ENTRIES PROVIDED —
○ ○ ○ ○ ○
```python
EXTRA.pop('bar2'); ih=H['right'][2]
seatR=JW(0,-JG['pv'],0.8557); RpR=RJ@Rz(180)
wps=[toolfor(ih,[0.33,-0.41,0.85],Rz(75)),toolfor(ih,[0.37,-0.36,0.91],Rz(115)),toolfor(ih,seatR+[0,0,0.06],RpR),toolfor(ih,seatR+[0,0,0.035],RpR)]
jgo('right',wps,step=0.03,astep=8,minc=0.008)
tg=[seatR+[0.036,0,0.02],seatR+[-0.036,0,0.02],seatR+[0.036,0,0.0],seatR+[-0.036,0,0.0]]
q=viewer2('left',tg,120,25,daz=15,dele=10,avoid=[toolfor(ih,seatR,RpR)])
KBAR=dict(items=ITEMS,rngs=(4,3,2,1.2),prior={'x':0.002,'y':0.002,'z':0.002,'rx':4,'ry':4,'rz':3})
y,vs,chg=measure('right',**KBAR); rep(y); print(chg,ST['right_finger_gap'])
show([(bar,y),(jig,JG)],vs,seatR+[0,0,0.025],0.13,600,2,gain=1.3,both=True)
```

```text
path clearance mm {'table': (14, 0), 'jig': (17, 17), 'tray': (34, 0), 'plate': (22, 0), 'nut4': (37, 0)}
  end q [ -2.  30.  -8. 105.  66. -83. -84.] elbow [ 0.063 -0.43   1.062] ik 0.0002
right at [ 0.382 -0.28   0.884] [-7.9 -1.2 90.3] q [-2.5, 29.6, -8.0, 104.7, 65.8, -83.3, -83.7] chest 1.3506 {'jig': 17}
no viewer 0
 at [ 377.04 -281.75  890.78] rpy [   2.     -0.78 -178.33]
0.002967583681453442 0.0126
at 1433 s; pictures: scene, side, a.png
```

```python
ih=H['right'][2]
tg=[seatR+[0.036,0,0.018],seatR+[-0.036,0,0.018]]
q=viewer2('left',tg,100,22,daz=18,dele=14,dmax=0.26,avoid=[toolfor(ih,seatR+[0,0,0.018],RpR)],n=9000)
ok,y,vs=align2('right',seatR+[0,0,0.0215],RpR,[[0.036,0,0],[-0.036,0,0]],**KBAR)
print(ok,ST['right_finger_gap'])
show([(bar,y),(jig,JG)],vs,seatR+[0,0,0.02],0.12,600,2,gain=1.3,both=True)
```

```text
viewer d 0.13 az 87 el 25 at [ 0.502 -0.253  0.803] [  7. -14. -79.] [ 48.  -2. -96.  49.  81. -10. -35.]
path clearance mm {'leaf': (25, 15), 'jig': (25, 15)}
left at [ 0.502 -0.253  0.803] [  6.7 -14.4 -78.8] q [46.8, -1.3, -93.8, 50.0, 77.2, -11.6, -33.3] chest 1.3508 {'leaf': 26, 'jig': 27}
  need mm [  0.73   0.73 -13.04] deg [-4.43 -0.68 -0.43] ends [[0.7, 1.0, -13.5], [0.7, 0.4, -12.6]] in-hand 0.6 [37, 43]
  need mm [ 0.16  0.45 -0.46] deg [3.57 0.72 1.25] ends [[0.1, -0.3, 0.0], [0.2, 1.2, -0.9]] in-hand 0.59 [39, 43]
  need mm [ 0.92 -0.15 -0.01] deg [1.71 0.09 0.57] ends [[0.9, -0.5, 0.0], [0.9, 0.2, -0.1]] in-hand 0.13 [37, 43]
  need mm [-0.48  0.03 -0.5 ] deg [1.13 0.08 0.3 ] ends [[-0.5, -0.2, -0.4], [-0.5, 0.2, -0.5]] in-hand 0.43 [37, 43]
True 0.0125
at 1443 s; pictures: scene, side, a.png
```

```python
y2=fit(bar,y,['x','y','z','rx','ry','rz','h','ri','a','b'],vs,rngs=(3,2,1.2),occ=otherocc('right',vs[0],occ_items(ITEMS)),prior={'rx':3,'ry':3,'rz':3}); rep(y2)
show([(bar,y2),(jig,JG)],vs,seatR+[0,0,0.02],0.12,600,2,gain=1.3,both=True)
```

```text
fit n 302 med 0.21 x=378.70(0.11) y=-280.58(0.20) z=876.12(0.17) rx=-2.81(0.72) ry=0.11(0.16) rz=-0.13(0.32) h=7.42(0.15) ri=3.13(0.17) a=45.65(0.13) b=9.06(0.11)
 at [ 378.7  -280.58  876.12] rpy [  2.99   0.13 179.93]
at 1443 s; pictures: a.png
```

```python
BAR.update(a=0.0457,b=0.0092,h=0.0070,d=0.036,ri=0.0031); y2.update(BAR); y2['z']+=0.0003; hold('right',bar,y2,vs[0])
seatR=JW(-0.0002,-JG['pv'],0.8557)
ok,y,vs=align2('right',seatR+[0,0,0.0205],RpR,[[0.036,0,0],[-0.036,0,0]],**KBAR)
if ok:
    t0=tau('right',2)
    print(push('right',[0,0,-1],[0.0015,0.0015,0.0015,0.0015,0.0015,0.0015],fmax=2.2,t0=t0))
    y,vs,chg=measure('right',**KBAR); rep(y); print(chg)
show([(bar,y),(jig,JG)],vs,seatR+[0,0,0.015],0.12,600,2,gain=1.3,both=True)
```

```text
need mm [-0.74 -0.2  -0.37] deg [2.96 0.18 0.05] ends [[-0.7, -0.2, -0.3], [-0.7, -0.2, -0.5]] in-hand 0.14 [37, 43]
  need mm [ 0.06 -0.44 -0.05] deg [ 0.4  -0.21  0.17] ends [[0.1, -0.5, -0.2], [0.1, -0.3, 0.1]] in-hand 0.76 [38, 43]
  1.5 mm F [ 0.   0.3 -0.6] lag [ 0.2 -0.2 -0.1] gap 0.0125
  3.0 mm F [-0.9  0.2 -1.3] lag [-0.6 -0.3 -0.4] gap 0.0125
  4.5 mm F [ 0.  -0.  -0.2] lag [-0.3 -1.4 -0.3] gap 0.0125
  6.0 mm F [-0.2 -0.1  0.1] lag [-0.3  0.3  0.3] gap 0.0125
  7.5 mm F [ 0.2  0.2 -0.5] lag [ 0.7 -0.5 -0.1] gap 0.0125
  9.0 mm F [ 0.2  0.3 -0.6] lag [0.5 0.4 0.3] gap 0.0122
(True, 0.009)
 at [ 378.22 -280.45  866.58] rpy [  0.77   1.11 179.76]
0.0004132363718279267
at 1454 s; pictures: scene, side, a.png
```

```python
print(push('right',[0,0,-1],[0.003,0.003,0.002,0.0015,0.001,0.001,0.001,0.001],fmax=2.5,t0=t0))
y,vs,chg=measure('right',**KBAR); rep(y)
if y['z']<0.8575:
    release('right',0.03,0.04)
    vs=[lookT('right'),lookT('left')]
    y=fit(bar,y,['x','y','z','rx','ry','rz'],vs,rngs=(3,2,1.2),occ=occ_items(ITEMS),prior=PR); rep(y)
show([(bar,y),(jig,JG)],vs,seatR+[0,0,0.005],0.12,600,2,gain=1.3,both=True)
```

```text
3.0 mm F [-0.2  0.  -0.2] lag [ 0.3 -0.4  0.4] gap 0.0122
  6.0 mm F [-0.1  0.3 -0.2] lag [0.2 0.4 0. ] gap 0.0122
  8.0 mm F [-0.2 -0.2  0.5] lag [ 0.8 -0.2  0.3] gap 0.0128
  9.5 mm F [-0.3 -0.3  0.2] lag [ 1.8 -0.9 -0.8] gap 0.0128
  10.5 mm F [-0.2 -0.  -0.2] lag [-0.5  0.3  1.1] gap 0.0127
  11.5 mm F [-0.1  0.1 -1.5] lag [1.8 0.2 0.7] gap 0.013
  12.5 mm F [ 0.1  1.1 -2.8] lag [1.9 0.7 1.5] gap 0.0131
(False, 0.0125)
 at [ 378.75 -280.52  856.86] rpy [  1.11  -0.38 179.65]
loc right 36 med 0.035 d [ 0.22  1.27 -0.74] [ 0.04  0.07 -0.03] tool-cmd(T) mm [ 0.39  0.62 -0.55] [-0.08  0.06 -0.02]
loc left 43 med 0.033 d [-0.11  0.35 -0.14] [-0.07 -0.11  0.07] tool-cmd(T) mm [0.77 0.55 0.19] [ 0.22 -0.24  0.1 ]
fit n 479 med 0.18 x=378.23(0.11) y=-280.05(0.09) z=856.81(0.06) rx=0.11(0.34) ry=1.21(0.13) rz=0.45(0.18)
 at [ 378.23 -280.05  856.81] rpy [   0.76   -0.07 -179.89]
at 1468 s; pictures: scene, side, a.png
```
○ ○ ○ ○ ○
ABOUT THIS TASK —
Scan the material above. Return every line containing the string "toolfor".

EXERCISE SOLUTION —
wps=[toolfor(ih,[0.33,-0.41,0.85],Rz(75)),toolfor(ih,[0.37,-0.36,0.91],Rz(115)),toolfor(ih,seatR+[0,0,0.06],RpR),toolfor(ih,seatR+[0,0,0.035],RpR)]
q=viewer2('left',tg,120,25,daz=15,dele=10,avoid=[toolfor(ih,seatR,RpR)])
q=viewer2('left',tg,100,22,daz=18,dele=14,dmax=0.26,avoid=[toolfor(ih,seatR+[0,0,0.018],RpR)],n=9000)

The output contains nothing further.